We thank Drs. Dan Johnson, Jeff Magee, Dax Hoffman, and Nick Poolos for generously sharing action potential data, calcium channel data, and technical expertise. We also gratefully acknowledge the helpful conversations and technical advice of Drs. David Jaffe and Costa Colbert. Figure 3 was provided by N. Poolos and D. Johnston.

This work was supported by the Center for Theoretical Neuroscience at Baylor College of Medicine, National Institutes of Health (NIH) Grants MH-52797 and DA-11723 (P. R. Montague), the United Negro College Fund/Merck Foundation and NIH grant MH-19547 (R. D. King), and the Biomedical Computation and Visualization Laboratory at Baylor College of Medicine (NSF-BIR-9412521). M. C. Wiest is a Kane Foundation Fellow and is supported by National Library of Medicine Grant 1T15LM07093 through the Keck Center for Computational Biology.


    FOOTNOTES

Address for reprint requests: P. R. Montague, Center for Theoretical Neuroscience, Division of Neuroscience, Baylor College of Medicine, One Baylor Plaza, Houston, TX 77030.

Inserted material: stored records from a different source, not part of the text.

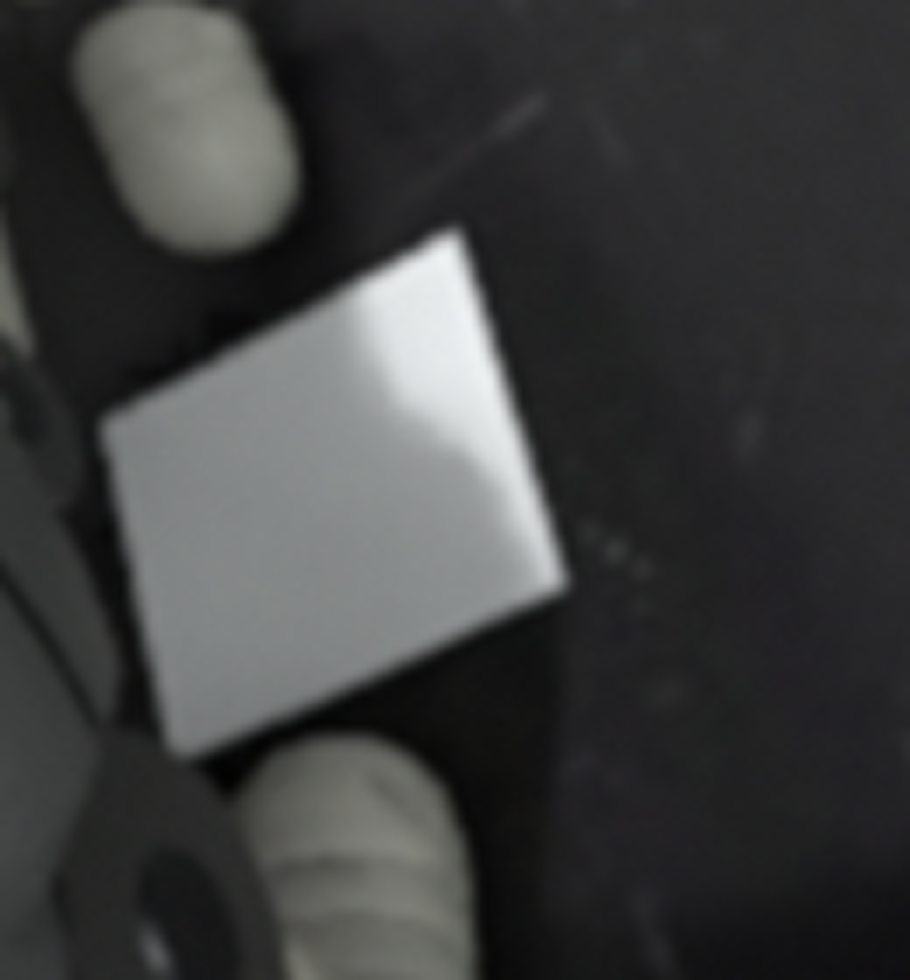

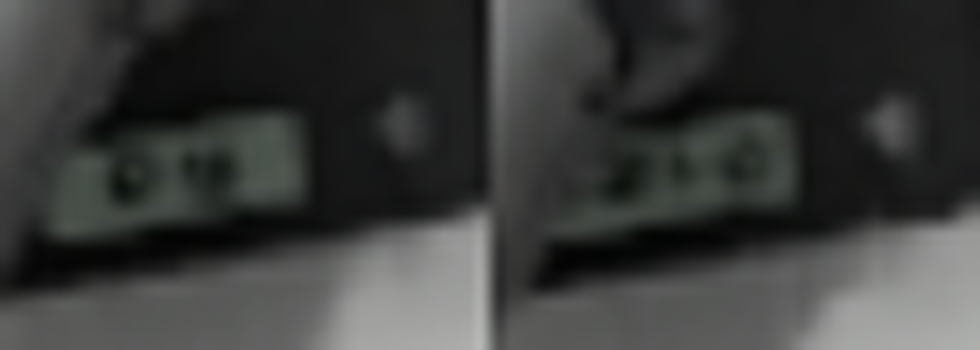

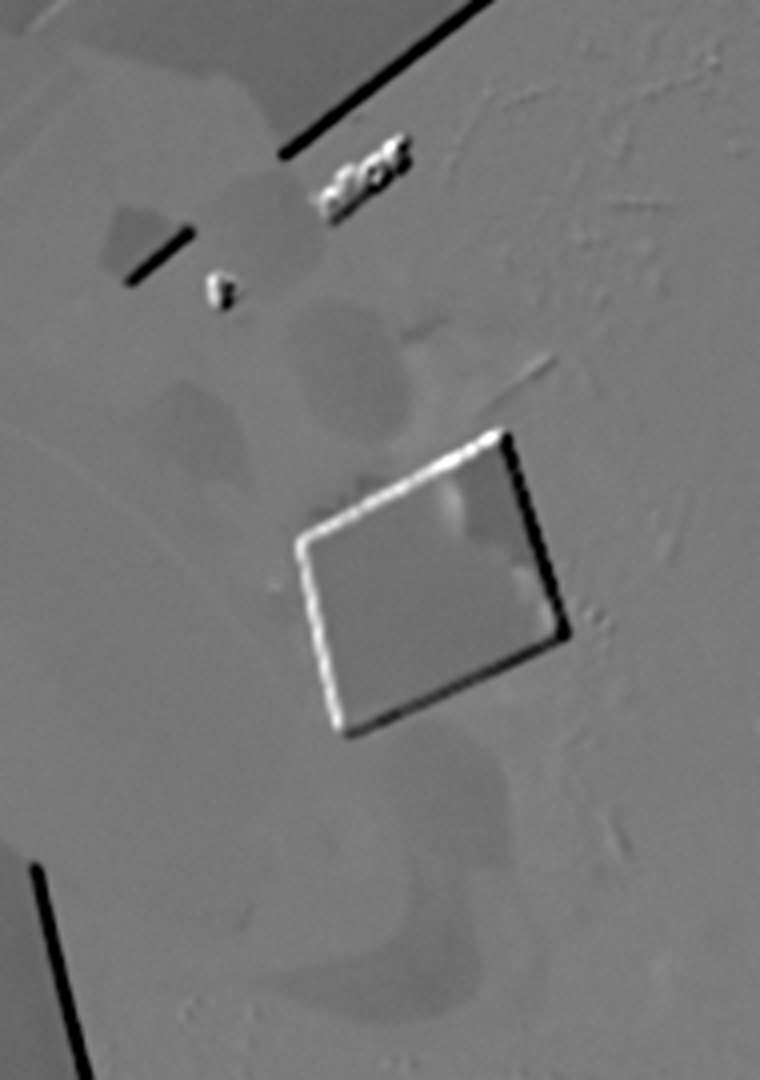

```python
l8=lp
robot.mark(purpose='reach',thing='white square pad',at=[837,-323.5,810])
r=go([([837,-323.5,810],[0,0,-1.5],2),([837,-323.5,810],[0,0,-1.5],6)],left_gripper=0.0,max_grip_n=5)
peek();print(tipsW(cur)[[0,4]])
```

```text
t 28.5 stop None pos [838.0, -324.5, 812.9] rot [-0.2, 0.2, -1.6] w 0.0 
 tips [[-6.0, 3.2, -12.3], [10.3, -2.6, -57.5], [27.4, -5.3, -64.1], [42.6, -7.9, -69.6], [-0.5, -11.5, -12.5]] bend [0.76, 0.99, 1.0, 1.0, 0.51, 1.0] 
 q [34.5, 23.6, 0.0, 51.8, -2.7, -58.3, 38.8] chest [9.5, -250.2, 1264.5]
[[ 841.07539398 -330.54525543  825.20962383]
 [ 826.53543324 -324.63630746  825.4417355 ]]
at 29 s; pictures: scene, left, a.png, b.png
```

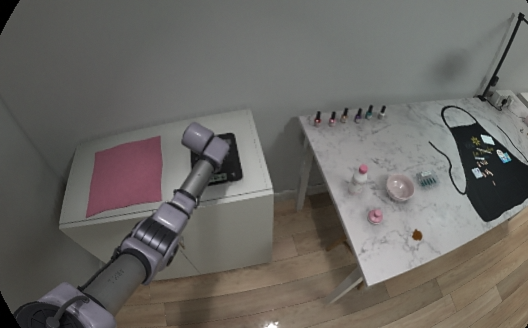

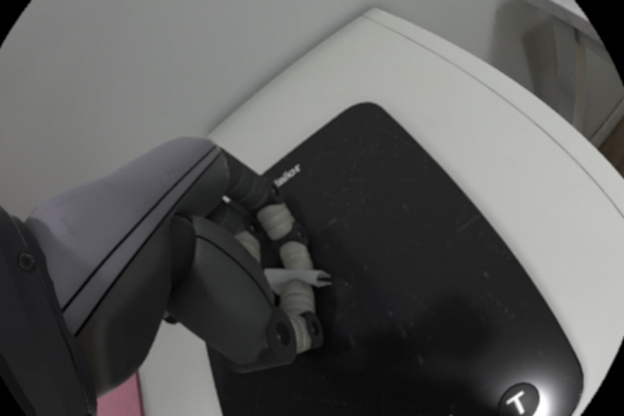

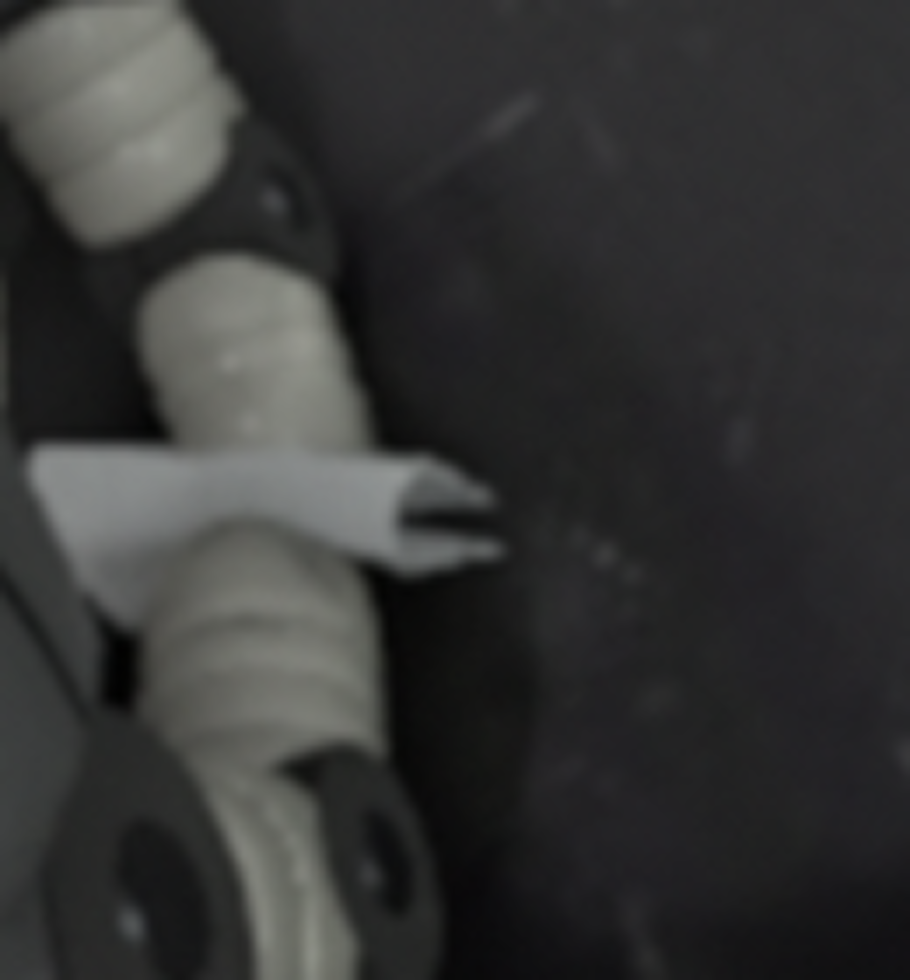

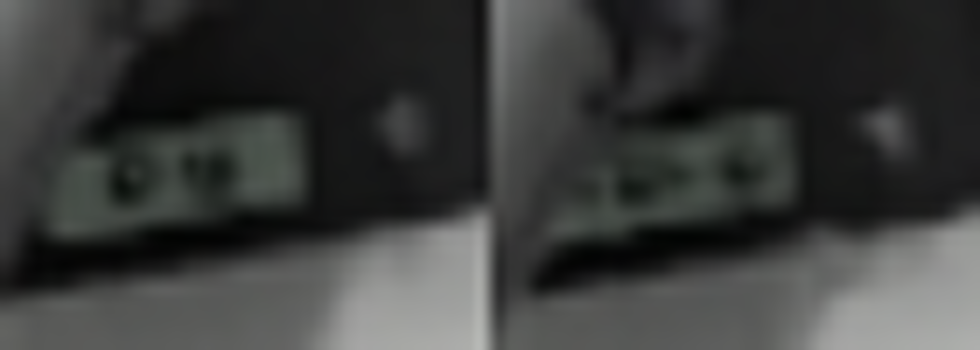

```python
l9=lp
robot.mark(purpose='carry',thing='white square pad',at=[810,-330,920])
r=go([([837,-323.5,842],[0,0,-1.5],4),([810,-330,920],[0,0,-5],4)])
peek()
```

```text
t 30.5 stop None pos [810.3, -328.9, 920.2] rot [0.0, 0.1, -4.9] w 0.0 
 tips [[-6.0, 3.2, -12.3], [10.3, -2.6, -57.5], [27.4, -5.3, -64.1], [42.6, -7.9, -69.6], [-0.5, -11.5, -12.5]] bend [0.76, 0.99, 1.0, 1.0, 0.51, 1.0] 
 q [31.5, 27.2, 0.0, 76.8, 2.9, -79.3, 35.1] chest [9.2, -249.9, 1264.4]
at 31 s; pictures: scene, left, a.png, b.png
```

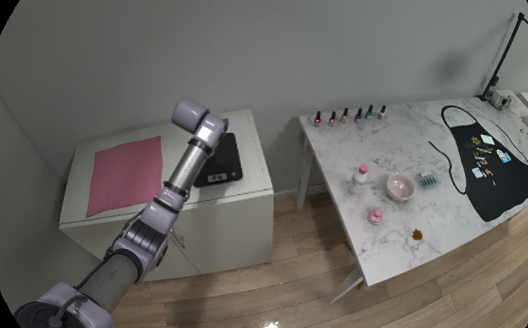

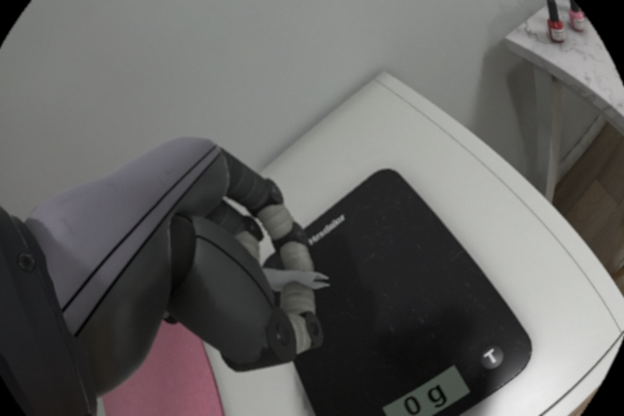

The costs of publication of this article were defrayed in part by the payment of page charges. The article must therefore be hereby marked "advertisement" in accordance with 18 U.S.C. Section 1734 solely to indicate this fact.

Received 7 July 1999; accepted in final form 20 October 1999.


    NOTE ADDED IN PROOF

Two recent experimental studies provided a direct demonstration of functional depletion of extracellular calcium in the clefts of individual synapses (Borst and Sakmann 1999; Stanley 2000). Borst and Sakmann (1999) also showed that synaptic calcium depletion leads to changes in synaptic transmission.